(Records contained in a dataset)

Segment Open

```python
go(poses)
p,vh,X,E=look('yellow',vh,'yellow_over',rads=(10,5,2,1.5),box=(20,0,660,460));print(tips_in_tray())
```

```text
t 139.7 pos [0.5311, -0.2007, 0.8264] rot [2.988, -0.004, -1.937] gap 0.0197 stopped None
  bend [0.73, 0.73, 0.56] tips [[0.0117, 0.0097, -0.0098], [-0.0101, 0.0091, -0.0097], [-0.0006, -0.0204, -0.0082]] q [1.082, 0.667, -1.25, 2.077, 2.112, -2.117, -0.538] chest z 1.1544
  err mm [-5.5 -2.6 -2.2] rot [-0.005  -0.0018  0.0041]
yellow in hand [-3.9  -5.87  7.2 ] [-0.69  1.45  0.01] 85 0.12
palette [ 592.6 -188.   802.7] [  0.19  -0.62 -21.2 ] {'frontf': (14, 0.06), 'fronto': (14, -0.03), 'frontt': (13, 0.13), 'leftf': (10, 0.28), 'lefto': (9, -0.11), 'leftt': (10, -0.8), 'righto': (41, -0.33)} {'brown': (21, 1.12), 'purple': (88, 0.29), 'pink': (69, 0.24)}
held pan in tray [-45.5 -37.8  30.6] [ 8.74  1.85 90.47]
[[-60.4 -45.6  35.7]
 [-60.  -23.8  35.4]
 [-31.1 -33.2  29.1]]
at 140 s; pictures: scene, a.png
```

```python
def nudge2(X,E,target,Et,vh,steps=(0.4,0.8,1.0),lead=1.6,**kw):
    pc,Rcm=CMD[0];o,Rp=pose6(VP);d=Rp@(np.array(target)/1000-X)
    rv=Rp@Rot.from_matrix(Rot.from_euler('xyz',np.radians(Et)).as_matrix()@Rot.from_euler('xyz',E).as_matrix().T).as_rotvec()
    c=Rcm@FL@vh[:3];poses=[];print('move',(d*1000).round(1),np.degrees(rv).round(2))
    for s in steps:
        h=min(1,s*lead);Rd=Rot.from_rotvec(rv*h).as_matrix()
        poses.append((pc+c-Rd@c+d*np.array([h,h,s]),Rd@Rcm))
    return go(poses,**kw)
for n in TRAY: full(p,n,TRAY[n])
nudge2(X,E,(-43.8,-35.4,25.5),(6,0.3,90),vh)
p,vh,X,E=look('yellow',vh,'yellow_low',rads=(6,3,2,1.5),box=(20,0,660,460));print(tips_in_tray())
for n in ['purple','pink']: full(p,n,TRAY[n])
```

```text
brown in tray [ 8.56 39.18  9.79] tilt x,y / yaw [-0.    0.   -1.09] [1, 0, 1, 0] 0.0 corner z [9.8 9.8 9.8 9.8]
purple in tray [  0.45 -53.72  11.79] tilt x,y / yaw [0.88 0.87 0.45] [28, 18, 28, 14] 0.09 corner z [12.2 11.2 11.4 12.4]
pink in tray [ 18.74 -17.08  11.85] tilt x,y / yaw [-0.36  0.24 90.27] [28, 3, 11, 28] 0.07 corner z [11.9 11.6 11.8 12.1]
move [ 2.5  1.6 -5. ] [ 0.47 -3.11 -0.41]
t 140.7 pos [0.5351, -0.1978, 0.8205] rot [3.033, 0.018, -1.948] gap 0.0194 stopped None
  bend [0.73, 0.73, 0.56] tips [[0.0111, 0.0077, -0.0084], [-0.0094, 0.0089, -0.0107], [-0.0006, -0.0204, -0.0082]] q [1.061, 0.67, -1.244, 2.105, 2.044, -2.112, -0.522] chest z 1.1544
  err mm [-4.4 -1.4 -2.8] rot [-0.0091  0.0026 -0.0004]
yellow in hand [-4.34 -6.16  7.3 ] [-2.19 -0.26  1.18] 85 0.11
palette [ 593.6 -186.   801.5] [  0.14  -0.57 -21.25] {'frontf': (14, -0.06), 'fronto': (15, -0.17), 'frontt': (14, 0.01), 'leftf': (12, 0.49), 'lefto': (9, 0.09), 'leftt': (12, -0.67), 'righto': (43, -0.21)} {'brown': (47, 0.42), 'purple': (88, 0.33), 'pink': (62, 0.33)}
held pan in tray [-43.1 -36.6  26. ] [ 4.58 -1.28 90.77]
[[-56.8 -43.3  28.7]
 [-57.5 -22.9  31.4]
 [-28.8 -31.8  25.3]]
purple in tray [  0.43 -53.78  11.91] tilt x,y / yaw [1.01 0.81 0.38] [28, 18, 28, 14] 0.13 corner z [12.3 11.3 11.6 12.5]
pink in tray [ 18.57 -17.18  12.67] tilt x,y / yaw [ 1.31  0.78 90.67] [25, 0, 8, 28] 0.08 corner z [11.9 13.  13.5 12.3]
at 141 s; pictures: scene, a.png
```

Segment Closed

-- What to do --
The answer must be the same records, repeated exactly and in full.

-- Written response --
```python
go(poses)
p,vh,X,E=look('yellow',vh,'yellow_over',rads=(10,5,2,1.5),box=(20,0,660,460));print(tips_in_tray())
```

```text
t 139.7 pos [0.5311, -0.2007, 0.8264] rot [2.988, -0.004, -1.937] gap 0.0197 stopped None
  bend [0.73, 0.73, 0.56] tips [[0.0117, 0.0097, -0.0098], [-0.0101, 0.0091, -0.0097], [-0.0006, -0.0204, -0.0082]] q [1.082, 0.667, -1.25, 2.077, 2.112, -2.117, -0.538] chest z 1.1544
  err mm [-5.5 -2.6 -2.2] rot [-0.005  -0.0018  0.0041]
yellow in hand [-3.9  -5.87  7.2 ] [-0.69  1.45  0.01] 85 0.12
palette [ 592.6 -188.   802.7] [  0.19  -0.62 -21.2 ] {'frontf': (14, 0.06), 'fronto': (14, -0.03), 'frontt': (13, 0.13), 'leftf': (10, 0.28), 'lefto': (9, -0.11), 'leftt': (10, -0.8), 'righto': (41, -0.33)} {'brown': (21, 1.12), 'purple': (88, 0.29), 'pink': (69, 0.24)}
held pan in tray [-45.5 -37.8  30.6] [ 8.74  1.85 90.47]
[[-60.4 -45.6  35.7]
 [-60.  -23.8  35.4]
 [-31.1 -33.2  29.1]]
at 140 s; pictures: scene, a.png
```

```python
def nudge2(X,E,target,Et,vh,steps=(0.4,0.8,1.0),lead=1.6,**kw):
    pc,Rcm=CMD[0];o,Rp=pose6(VP);d=Rp@(np.array(target)/1000-X)
    rv=Rp@Rot.from_matrix(Rot.from_euler('xyz',np.radians(Et)).as_matrix()@Rot.from_euler('xyz',E).as_matrix().T).as_rotvec()
    c=Rcm@FL@vh[:3];poses=[];print('move',(d*1000).round(1),np.degrees(rv).round(2))
    for s in steps:
        h=min(1,s*lead);Rd=Rot.from_rotvec(rv*h).as_matrix()
        poses.append((pc+c-Rd@c+d*np.array([h,h,s]),Rd@Rcm))
    return go(poses,**kw)
for n in TRAY: full(p,n,TRAY[n])
nudge2(X,E,(-43.8,-35.4,25.5),(6,0.3,90),vh)
p,vh,X,E=look('yellow',vh,'yellow_low',rads=(6,3,2,1.5),box=(20,0,660,460));print(tips_in_tray())
for n in ['purple','pink']: full(p,n,TRAY[n])
```

```text
brown in tray [ 8.56 39.18  9.79] tilt x,y / yaw [-0.    0.   -1.09] [1, 0, 1, 0] 0.0 corner z [9.8 9.8 9.8 9.8]
purple in tray [  0.45 -53.72  11.79] tilt x,y / yaw [0.88 0.87 0.45] [28, 18, 28, 14] 0.09 corner z [12.2 11.2 11.4 12.4]
pink in tray [ 18.74 -17.08  11.85] tilt x,y / yaw [-0.36  0.24 90.27] [28, 3, 11, 28] 0.07 corner z [11.9 11.6 11.8 12.1]
move [ 2.5  1.6 -5. ] [ 0.47 -3.11 -0.41]
t 140.7 pos [0.5351, -0.1978, 0.8205] rot [3.033, 0.018, -1.948] gap 0.0194 stopped None
  bend [0.73, 0.73, 0.56] tips [[0.0111, 0.0077, -0.0084], [-0.0094, 0.0089, -0.0107], [-0.0006, -0.0204, -0.0082]] q [1.061, 0.67, -1.244, 2.105, 2.044, -2.112, -0.522] chest z 1.1544
  err mm [-4.4 -1.4 -2.8] rot [-0.0091  0.0026 -0.0004]
yellow in hand [-4.34 -6.16  7.3 ] [-2.19 -0.26  1.18] 85 0.11
palette [ 593.6 -186.   801.5] [  0.14  -0.57 -21.25] {'frontf': (14, -0.06), 'fronto': (15, -0.17), 'frontt': (14, 0.01), 'leftf': (12, 0.49), 'lefto': (9, 0.09), 'leftt': (12, -0.67), 'righto': (43, -0.21)} {'brown': (47, 0.42), 'purple': (88, 0.33), 'pink': (62, 0.33)}
held pan in tray [-43.1 -36.6  26. ] [ 4.58 -1.28 90.77]
[[-56.8 -43.3  28.7]
 [-57.5 -22.9  31.4]
 [-28.8 -31.8  25.3]]
purple in tray [  0.43 -53.78  11.91] tilt x,y / yaw [1.01 0.81 0.38] [28, 18, 28, 14] 0.13 corner z [12.3 11.3 11.6 12.5]
pink in tray [ 18.57 -17.18  12.67] tilt x,y / yaw [ 1.31  0.78 90.67] [25, 0, 8, 28] 0.08 corner z [11.9 13.  13.5 12.3]
at 141 s; pictures: scene, a.png
```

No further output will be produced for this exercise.